Is the Analog Clock out of Time?

When the new school year starts, take stock of how many of your students are wearing watches. If your students are anything like mine, no more than three or four of them will sport watches on their wrists. A while back, an executive I met from a major watch company told me point-blank that watch companies know this, and are desperately scrambling to try to resuscitate the watch — jazz it up, or invent a smart, sassy, and irresistibly alluring advertising campaign that gets young people back onto the watch track.

For most of our students, cell phones have replaced watches. But more to the point, whether they use watches or cell phones, most of our students, most of the time, read time digitally.

“Reading time” is either a spatial or a numerical activity (in the case of the analog clock, both are required; in the case of the digital clock, all one needs is numbers). Although grammar schools still teach kids how to read analog clocks, children grow up surrounded by digital time-telling instruments (the TV, stove, microwave, etc.). There are very few occasions when they have to rely on being able to read an analog clock. It doesn’t take an oracle to see that the immediate future lies with the digital clock, and that in the not too distant future, the analog clock will probably all but disappear. Only a few (mostly specialists) will continue to want a watch with a face and hands.

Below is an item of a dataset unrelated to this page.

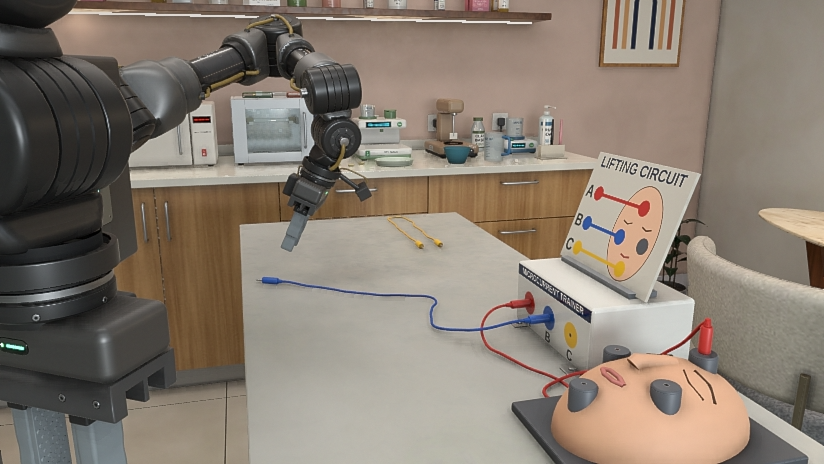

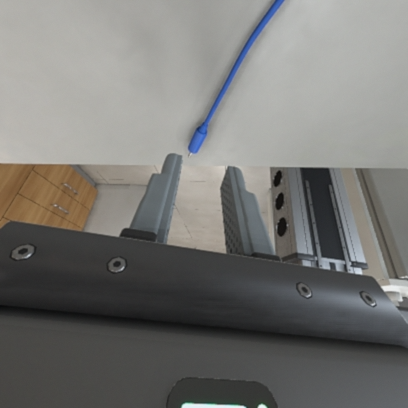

The analog clock carries certain advantages over the digital clock. First, once learned — once turned into an easy habit — reading and comprehending the meaning of the hands occurs almost immediately. Pilots, for example, like clocks with hands on faces. (When a hand moves suddenly to the left, it means, “Uh oh, the plane is going down.”) Second, reading an analog clock creates a spatial plan of time in the mind. If the hands say it’s 8 o’clock, and it’s the morning, you can “feel” — holistically — how much longer you have until noon. Third, analog time is more fluid and uncertain. Telling time becomes an activity of estimating, rather than locating. Finally, analog clocks permit and even encourage the subjective experience of time. (Of course, to experience time in a completely subjective way, we’d need to destroy all forms of clocks.)

On the other hand, there are clearly some advantages to digital clocks. First, time isn’t nearly so difficult for a child to learn how to read as it is on an analog clock. Second, digital time is specific, and is more apt to be accurate. Third, digital clocks compel the brain to practice arithmetic — if it’s 9:12 and you have to meet someone at 10:30, you have to do some mental subtraction, and perhaps even try the (gasp) advanced arithmetic of rounding off numbers. Finally, since reading time on a digital clock consists of simply reading numbers, and since we live in a digital age anyway, digital clocks are a great, unifying, democratizing force. If everyone goes digital, we’ll have a shared digital language.

If you buy my last paragraph, clearly you’ve never encountered “student time,” which is a direct consequence of the digital clock. “Student time” is a way of telling time where arriving late to class is considered no big deal, appointments are never meant to be for a fixed time, hesitation in reading an analog clock is the norm, and the words, “It’s a quarter to twelve,” are replaced with, “11:43.”

Nor have you ever taken a good, long look at the beauty in the face of an analog watch.